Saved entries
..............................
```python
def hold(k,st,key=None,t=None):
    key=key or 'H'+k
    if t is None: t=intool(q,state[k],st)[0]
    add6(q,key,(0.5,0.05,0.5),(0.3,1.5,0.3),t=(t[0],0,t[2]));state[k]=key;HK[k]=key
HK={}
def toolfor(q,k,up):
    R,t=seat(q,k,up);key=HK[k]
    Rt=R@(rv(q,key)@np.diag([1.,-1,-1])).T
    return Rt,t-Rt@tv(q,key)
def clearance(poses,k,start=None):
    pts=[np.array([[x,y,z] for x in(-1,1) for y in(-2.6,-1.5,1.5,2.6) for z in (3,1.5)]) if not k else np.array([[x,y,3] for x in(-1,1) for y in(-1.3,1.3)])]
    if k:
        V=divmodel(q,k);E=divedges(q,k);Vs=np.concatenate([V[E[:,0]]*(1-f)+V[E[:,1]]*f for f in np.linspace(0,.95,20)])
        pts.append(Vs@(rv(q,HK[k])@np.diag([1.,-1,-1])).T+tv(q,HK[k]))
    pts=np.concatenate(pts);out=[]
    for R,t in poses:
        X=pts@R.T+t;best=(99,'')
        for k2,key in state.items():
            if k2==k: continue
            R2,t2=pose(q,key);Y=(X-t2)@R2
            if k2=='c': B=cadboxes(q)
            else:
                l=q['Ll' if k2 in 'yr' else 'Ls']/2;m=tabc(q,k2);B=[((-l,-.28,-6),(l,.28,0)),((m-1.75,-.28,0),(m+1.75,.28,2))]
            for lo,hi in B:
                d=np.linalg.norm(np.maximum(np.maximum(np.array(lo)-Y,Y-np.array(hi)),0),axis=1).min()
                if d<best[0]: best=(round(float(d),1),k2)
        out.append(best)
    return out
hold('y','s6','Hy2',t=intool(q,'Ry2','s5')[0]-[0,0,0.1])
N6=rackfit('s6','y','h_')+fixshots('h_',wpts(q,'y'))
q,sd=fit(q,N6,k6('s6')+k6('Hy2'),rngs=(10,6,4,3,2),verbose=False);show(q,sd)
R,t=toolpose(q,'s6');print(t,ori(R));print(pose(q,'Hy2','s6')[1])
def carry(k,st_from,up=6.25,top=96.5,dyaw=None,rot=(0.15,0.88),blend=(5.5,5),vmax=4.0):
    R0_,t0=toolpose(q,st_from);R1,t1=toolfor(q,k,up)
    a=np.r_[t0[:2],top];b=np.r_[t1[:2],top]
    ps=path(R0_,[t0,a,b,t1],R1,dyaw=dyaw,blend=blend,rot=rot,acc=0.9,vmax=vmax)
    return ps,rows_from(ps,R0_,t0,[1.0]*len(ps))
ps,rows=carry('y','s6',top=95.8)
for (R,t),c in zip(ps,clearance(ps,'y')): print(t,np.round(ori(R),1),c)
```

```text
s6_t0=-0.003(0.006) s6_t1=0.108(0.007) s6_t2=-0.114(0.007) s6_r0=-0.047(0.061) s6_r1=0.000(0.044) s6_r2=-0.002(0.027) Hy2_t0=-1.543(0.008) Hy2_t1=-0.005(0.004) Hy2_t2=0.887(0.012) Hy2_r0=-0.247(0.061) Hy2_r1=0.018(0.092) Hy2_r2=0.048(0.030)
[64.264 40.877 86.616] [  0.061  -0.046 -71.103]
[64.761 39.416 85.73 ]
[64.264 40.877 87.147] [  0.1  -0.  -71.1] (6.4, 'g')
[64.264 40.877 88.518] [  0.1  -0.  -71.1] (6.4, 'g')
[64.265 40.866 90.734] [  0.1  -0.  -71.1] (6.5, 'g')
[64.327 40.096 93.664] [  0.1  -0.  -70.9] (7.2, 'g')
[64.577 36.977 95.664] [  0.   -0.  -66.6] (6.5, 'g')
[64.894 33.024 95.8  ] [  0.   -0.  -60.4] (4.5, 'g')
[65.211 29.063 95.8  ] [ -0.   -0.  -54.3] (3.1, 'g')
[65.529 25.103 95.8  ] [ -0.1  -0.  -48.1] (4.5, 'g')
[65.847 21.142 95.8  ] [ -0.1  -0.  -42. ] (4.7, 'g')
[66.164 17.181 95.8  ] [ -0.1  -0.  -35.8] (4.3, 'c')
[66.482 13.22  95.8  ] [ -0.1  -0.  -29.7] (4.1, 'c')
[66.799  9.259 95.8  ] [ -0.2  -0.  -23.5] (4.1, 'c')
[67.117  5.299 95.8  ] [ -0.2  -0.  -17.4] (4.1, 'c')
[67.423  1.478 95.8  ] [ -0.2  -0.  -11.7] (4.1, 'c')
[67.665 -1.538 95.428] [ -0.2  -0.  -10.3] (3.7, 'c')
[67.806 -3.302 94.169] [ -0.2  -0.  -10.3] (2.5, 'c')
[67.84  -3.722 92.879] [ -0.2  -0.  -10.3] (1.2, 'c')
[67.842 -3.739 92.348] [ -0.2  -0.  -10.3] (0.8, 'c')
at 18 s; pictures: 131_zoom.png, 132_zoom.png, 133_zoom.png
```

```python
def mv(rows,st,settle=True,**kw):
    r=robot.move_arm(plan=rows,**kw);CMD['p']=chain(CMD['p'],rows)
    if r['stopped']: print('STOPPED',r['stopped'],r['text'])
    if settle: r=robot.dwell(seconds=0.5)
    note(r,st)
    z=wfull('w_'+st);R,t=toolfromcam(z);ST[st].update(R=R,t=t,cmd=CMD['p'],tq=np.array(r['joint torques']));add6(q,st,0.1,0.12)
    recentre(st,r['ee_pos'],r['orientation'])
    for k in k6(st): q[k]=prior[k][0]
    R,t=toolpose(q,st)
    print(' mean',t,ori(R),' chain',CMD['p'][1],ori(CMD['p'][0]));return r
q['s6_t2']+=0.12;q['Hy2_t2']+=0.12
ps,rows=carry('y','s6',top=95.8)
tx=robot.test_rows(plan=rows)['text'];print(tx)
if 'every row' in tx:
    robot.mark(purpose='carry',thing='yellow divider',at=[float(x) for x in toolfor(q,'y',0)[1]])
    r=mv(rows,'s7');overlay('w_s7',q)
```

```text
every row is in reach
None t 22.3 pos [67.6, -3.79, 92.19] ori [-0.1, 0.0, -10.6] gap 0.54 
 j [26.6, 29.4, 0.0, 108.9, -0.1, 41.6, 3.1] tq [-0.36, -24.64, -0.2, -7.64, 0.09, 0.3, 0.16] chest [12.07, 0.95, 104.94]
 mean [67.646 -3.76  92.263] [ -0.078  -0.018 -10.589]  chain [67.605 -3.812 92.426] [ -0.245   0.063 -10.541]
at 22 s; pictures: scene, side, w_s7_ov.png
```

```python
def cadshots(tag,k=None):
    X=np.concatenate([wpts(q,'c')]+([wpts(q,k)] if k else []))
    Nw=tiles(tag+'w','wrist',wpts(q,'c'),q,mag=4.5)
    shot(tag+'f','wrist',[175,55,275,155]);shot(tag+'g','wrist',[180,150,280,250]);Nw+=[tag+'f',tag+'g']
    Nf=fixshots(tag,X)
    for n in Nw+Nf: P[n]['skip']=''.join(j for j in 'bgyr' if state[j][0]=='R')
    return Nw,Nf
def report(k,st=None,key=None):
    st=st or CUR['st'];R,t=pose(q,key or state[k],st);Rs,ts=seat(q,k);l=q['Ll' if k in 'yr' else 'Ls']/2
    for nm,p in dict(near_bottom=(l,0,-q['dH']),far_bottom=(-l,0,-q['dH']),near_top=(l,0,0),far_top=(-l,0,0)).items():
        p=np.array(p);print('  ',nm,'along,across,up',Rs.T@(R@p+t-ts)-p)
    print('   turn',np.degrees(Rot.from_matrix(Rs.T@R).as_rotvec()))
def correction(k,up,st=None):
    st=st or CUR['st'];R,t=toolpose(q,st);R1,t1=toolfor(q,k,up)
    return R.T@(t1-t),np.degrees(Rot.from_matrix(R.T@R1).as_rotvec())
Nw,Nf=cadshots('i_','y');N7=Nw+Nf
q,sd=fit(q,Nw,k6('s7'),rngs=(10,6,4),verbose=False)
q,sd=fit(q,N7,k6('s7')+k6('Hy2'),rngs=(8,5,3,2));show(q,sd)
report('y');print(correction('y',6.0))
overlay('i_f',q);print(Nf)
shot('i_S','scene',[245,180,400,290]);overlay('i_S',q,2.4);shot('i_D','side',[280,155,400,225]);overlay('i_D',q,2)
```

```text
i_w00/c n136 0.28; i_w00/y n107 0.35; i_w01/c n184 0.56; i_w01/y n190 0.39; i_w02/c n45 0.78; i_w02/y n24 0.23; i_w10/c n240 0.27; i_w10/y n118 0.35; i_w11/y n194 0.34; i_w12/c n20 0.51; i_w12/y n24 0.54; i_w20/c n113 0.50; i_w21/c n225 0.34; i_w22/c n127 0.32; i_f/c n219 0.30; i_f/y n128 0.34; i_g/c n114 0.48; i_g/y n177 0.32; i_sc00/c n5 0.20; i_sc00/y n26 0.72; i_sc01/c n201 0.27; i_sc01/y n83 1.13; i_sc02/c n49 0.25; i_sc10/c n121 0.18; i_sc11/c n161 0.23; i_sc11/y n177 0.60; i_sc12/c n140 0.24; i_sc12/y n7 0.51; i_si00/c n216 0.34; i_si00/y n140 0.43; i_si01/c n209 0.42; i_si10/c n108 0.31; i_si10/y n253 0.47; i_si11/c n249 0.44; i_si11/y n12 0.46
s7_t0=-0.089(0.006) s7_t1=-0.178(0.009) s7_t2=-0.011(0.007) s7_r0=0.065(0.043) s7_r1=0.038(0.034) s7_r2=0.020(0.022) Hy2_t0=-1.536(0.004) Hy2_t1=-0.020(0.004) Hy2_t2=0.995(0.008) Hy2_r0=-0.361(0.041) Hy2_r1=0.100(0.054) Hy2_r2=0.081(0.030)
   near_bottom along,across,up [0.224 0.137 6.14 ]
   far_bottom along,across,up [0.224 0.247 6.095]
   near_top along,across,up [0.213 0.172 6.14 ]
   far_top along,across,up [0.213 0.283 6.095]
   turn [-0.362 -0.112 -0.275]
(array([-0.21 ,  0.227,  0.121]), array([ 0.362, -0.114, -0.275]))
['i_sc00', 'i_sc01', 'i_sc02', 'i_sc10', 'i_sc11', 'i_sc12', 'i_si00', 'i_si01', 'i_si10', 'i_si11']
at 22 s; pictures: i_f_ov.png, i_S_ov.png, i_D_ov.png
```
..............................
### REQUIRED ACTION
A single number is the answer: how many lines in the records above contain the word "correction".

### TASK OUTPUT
2